随分ませた子どもだと今は思うが、こうした自分の心の変化は、いつまでも続く友情や竹馬の友をどんなに求めても、それが叶わない寂しさや忘れられていく現実から自分を守る鎧だったと今ならわかる。長くて二年もすれば去らなければならない私は、いづれ自分を忘れていく友達に執着することを恐れ、「しょせん、いつか別れる友達」と冷めた見方をすることによって、自分が傷つかないよう、不器用に自らの心を守ったのだ。そして極めて現実主義、時には刹那主義な子どもになった。病弱だった母をいつも不安げに見ていたことも多分に影響しただろう。

しかし、そうやって年を重ねるうちに自分の世界ができ、それに合わせて類は類を呼ぶように友人の傾向が定まり、自然と長く付き合える、分かり合える友人ができていった。そういう友人は遠く離れたからといって、連絡を取らないからといって、決して忘れたり、忘れられたりすることはないと身を持って知った時、みんな大人になるまで、自分の世界を見つけるまでは多かれ少なかれ、本当の意味で1人だったんだと悟った。あの頃の怖さも、友達が長く続かない劣等感も、特に自分に問題があったわけではないんだとようやく慰められたのだ。

夏の終わりを知らせるつくづくぼうしの声を聴きながら思い出す。

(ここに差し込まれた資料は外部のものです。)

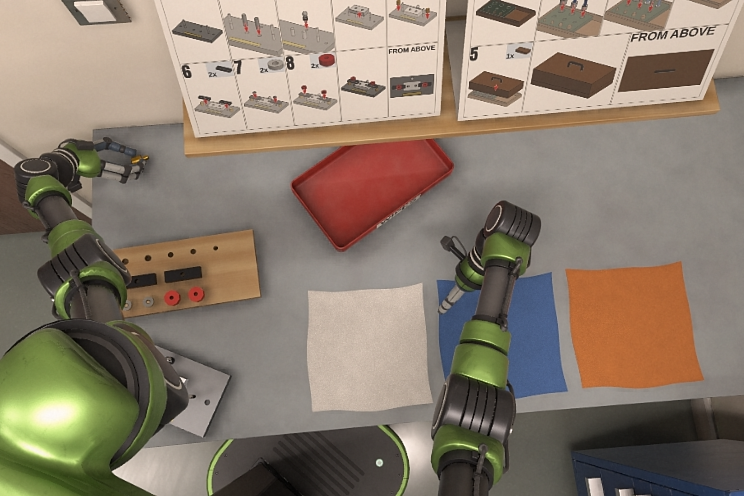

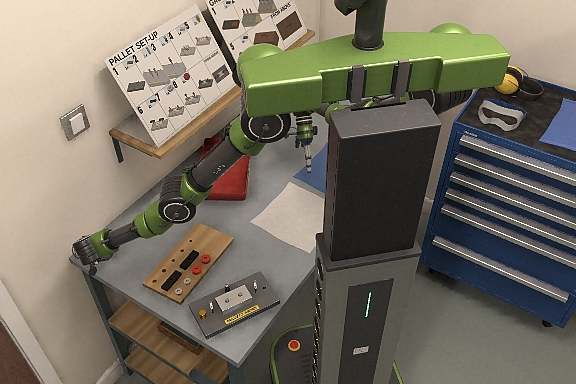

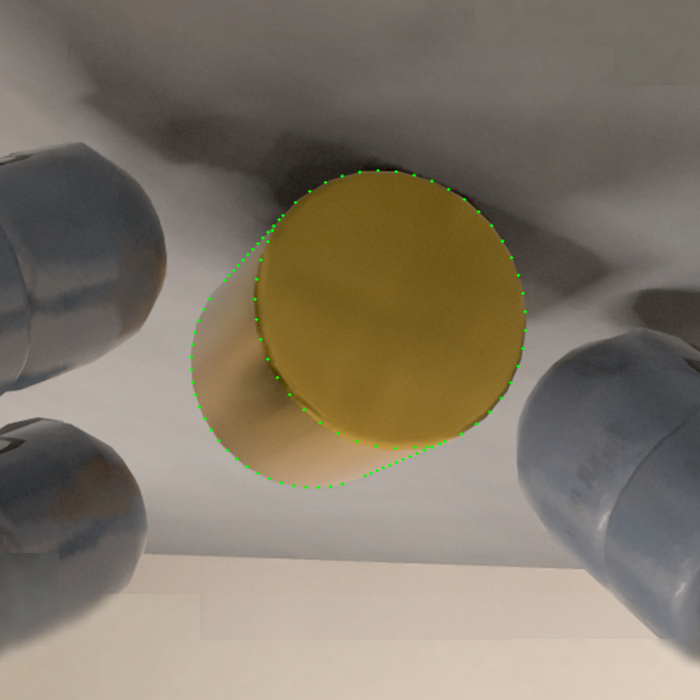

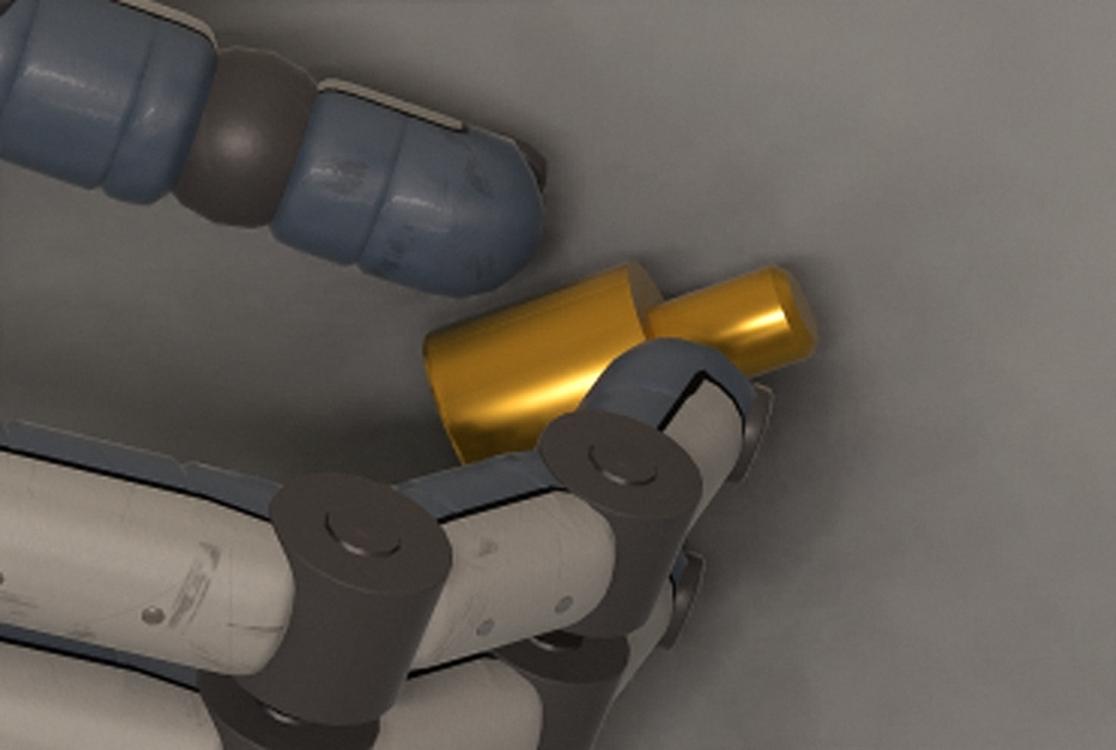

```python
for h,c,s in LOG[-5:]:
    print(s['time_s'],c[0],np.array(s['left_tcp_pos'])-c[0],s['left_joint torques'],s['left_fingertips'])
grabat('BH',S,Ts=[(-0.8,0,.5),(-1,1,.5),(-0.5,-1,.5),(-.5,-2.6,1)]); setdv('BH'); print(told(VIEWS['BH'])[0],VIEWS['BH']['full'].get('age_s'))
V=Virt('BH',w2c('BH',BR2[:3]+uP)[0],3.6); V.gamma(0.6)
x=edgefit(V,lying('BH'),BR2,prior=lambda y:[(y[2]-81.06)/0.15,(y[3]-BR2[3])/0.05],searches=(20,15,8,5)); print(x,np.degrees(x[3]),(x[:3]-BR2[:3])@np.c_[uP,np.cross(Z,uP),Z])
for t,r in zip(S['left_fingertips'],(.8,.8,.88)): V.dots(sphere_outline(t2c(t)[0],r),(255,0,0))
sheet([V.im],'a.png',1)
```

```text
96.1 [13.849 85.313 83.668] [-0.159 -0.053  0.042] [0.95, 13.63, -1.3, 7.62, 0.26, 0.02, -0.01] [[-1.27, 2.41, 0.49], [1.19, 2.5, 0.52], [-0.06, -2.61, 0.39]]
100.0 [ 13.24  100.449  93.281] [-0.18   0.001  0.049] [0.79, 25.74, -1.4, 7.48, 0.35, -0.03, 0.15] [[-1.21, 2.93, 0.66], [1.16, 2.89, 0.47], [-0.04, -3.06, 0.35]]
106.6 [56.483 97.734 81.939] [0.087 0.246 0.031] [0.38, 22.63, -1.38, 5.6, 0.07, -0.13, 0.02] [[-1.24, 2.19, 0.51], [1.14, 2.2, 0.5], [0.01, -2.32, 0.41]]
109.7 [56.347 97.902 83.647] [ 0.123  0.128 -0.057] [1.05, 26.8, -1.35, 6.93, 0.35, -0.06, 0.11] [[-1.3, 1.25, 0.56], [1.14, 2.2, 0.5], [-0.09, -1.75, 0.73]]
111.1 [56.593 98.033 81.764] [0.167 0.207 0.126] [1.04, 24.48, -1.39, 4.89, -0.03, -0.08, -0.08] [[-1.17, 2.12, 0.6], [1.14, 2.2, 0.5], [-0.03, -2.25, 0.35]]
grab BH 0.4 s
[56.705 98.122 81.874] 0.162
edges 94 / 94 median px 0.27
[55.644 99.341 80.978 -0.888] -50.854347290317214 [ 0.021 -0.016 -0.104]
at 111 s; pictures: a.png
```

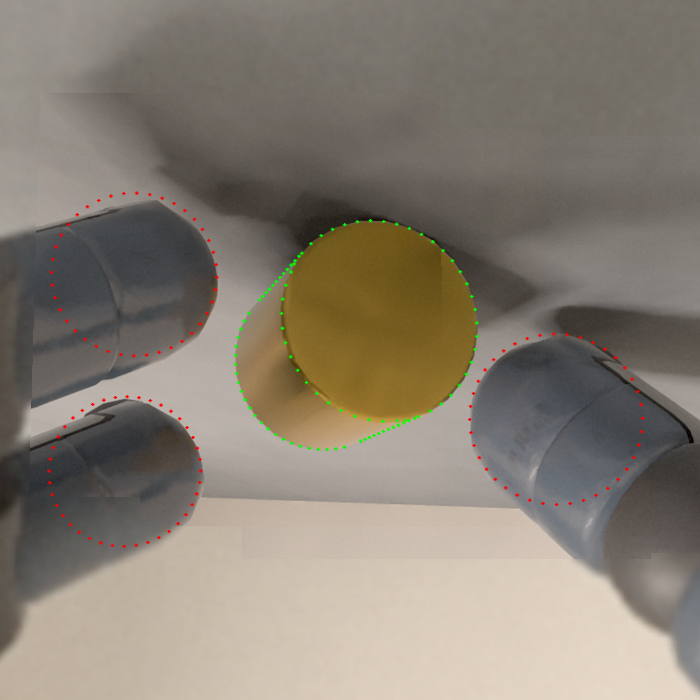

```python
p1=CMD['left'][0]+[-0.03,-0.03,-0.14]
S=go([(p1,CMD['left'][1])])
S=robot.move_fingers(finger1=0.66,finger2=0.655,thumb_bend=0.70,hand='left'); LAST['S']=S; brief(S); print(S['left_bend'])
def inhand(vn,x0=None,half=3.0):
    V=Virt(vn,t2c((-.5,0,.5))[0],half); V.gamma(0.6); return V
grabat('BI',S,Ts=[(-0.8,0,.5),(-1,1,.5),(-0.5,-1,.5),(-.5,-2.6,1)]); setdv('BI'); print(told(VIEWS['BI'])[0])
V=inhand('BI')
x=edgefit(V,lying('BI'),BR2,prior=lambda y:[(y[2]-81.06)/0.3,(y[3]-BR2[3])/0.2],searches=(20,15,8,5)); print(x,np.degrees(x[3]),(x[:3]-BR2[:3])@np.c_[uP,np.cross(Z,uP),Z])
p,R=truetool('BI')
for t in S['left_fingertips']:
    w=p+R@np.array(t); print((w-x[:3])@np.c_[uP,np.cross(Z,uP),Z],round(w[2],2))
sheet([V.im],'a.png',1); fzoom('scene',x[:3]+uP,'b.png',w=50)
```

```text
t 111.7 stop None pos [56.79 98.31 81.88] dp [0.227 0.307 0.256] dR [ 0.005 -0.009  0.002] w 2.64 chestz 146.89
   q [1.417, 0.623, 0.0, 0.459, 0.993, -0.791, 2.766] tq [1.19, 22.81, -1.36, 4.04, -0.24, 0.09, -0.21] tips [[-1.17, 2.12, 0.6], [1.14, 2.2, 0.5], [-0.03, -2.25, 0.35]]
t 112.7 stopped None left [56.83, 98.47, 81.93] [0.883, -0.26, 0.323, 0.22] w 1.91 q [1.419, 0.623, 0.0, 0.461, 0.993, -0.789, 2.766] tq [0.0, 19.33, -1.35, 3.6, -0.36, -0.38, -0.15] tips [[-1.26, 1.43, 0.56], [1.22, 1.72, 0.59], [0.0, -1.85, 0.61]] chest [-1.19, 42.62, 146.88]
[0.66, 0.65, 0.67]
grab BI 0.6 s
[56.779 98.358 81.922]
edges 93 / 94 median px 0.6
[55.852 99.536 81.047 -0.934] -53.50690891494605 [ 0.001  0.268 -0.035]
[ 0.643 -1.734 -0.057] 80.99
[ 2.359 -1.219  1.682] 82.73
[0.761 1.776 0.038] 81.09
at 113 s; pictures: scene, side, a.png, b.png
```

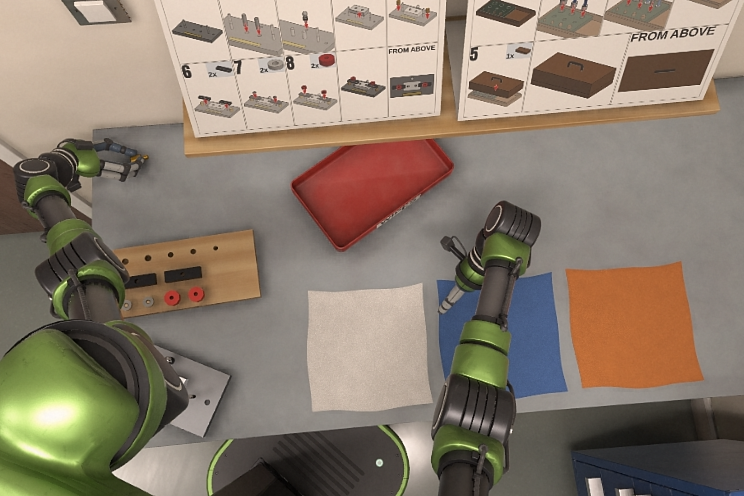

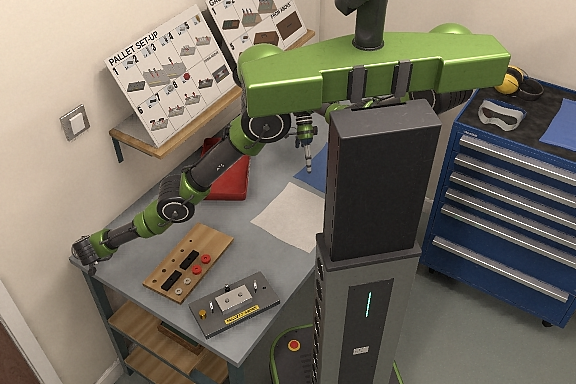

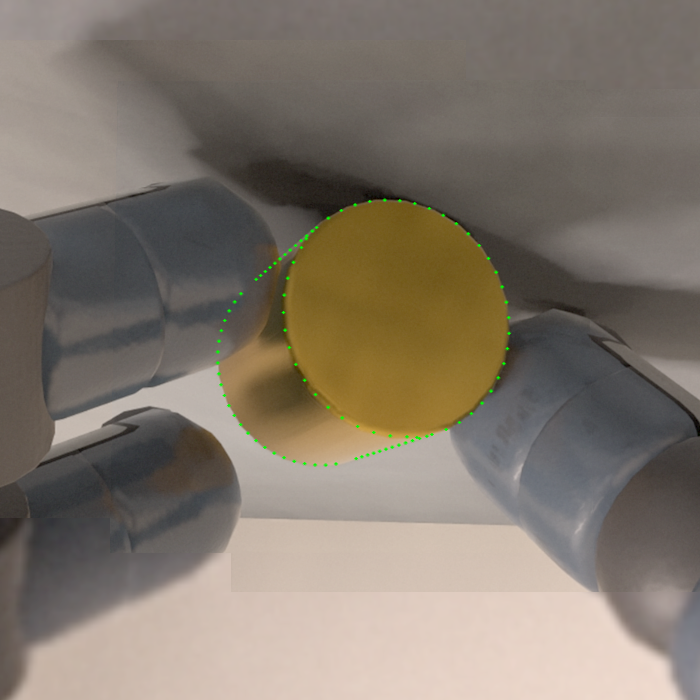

自分に向けられた人の好意は永遠に続くものと信じていたキラキラした楽しい思い出と、自分の気づかぬうちに、時間の流れや距離の隔たりが人の心を変化させていく現実を知った寂しい思い出が同時に記憶された、あの幼い頃の夏の日を。あれが言うなれば、移ろいやすい「人間の心」あるいは「他人」というものの入り口を見た、一番幼い記憶である。

しかし、人生で一番純粋に幸せな時間でもあった。今日も私はどこかで鳴いているつくつくぼうしの声を聞きながら、そんな楽しかった子どもの頃を思い出し、母をなつかしく思う。
東京で、コンクリートに囲まれた生活を生まれた時からしている息子は、何が一番幼い記憶となっているだろう。色彩豊かな、幸せな記憶であればいいなあと願うばかりだ。